«Terrible», «très, très triste»... les musulmans néerlandais d'Almere, ville dortoir près d'Amsterdam où le parti xénophobe et anti-islam de Geert Wilders est arrivé en tête aux municipales, ne cachaient pas jeudi leur inquiétude et leur colère.

«J'ai peur que cela ne provoque plus de haine», dit à l'AFP Sakina Buyatui, une étudiante de 20 ans. À Almere, où plus d'un tiers de la population est d'orgine étrangère, le Parti pour la liberté (PVV) a obtenu 21,6% des suffrages.

«C'est mauvais pour Almere», affirme la jeune femme aux cheveux dissimulés sous un foulard, assise dans le hall de la gare centrale où se croisent des voyageurs d'origine turque, marocaine ou antillaise. Aux Pays-Bas, ils sont appelés allochtones, par opposition aux autochtones.

«C'est terrible», renchérit Kadriye Kacar, une étudiant en informatique de 35 ans, d'origine turque. «Les gens nous regardent d'une façon nouvelle aujourd'hui comme s'ils se disaient : nous avons gagné et vous allez partir».

«Je ne porte pas de foulard d'habitude mais là j'ai décidé d'en mettre un, pour protester. D'autres, autour de moi, veulent faire pareil, en signe de protestation, jusqu'à ce que Wilders soit parti», raconte-t-elle.

Le PVV a fait campagne en promettant un arrêt de l'immigration et de la construction de mosquées ainsi que l'interdiction du port du foulard dans les services publics pour «lutter contre l'islamisation des Pays-Bas».

Henny Kreeft, chef de file du Parti musulman néerlandais, qualifie la victoire du PVV de «très, très triste». Le succès du parti de Geert Wilders «se fonde sur une peur injustifiée», explique-t-il à l'AFP.

«M. Wilders a vomi une montagne d'absurdités sur l'islamisation et la sécurité : je suppose que plus les gens entendent cela, plus ils pensent que c'est vrai», dit-il.

Geert Wilders n'était pas tête de liste à Almere. Son parti, qui détient 9 sièges de députés sur 150, talonne dans les sondages le principal parti des Pays-Bas, le parti chrétien-démocrate (CDA) du premier ministre démissionnaire Jan Peter Balkenende.

Devant ses partisans rassemblés mercredi soir dans un café de la ville, Geert Wilders a assuré que les musulmans d'Almere n'avaient rien à craindre «tant qu'ils n'enfreignaient pas la loi».

Dans un fast-food du centre, un serveur âgé de 19 ans, qui ne veut pas donner son nom «car ça pourrait faire des problèmes à son travail», reconnaît avoir voté pour le parti de M. Wilders.

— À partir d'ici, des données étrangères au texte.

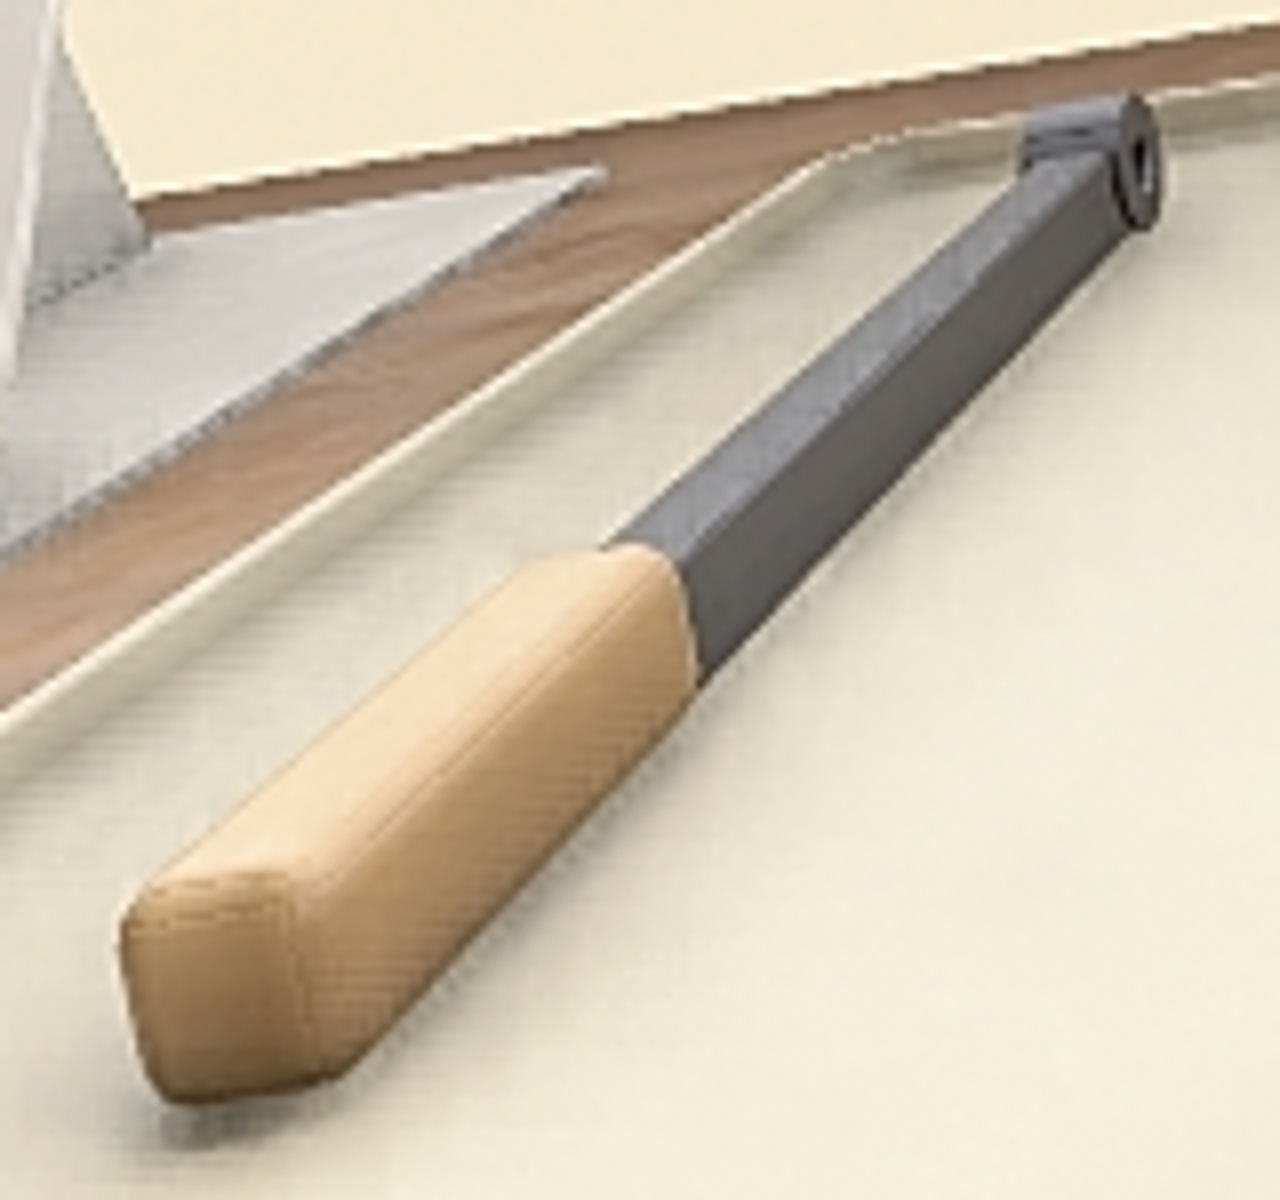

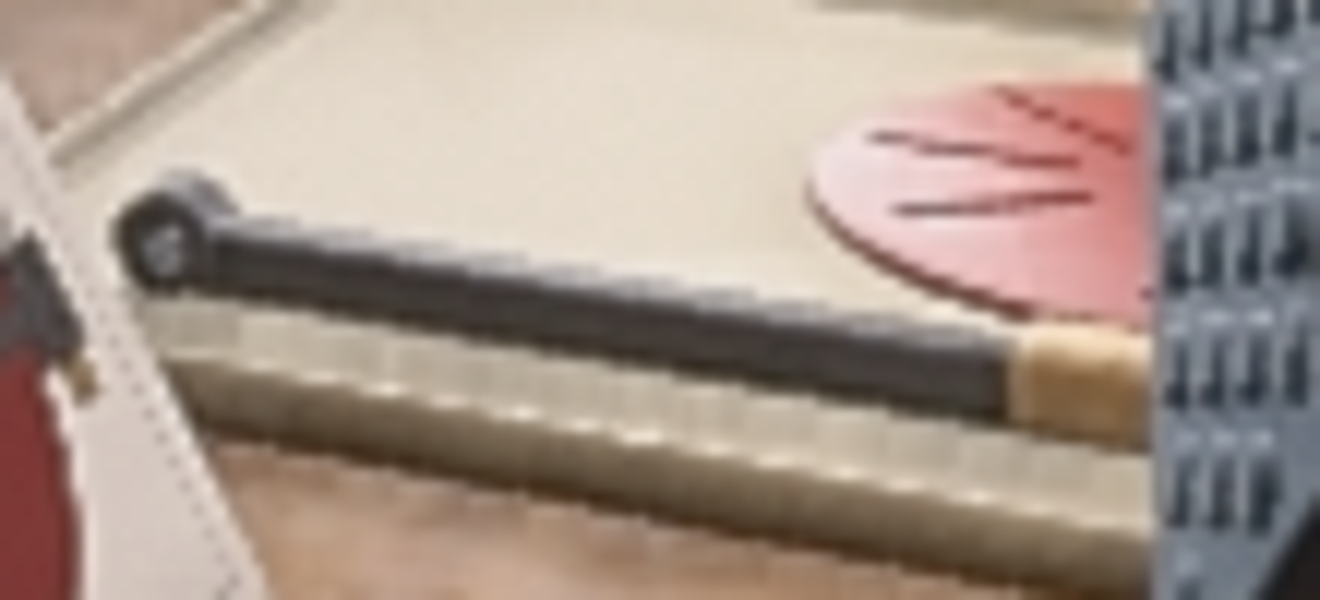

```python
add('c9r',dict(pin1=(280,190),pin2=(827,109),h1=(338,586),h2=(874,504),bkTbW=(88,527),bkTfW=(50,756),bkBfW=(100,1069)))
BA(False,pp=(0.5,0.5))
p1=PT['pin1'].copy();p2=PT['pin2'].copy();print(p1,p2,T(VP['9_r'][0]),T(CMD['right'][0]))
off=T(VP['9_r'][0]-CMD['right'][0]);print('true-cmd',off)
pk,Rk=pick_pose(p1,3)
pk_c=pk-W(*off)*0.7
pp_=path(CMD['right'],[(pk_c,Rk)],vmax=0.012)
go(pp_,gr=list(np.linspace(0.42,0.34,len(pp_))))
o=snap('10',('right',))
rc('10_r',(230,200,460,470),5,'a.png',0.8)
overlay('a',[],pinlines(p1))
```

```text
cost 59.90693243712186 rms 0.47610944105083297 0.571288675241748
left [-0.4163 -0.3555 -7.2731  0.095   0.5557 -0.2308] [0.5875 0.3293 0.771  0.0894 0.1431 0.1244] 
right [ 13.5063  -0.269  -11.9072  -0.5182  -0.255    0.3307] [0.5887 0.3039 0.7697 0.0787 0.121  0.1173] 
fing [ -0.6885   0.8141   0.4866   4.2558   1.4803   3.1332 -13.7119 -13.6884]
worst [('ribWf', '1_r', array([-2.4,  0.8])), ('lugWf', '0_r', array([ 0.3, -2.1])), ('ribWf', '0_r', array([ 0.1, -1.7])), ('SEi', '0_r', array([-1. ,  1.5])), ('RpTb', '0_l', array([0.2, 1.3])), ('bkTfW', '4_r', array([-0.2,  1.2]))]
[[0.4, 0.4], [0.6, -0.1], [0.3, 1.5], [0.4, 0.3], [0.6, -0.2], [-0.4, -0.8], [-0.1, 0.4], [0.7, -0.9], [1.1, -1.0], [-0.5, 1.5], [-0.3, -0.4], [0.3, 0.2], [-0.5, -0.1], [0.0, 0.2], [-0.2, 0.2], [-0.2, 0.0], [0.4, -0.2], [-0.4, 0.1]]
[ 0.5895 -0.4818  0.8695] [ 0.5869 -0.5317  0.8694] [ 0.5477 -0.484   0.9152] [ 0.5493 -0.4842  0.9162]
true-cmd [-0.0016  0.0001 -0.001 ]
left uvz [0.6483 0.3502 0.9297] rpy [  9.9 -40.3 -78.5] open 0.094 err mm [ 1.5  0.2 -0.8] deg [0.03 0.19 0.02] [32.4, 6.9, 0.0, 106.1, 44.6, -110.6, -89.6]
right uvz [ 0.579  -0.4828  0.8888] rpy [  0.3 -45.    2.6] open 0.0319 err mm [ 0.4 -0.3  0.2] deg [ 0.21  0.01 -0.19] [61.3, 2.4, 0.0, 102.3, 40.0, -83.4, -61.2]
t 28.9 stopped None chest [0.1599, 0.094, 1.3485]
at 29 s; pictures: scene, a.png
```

«On fait trop attention et on dépense trop d'argent pour les musulmans», affirme-t-il. «Je travaille pour payer mes études, je ne reçois aucune aide car les partis de gauche au gouvernement réservent l'argent pour les pauvres, des musulmans pour la plupart».

Un peu plus loin, un autre électeur du PVV, un retraité de 62 ans, dit craindre pour sa sécurité. «Nous avons peur de marcher seul là où il y a des groupes de jeunes allochtones qui cherchent à faire des histoires», dit-il : «Wilders va nous donner des commandos qui patrouilleront dans la ville et veilleront à ce que les délinquants récidivistes soient expulsés des Pays-Bas».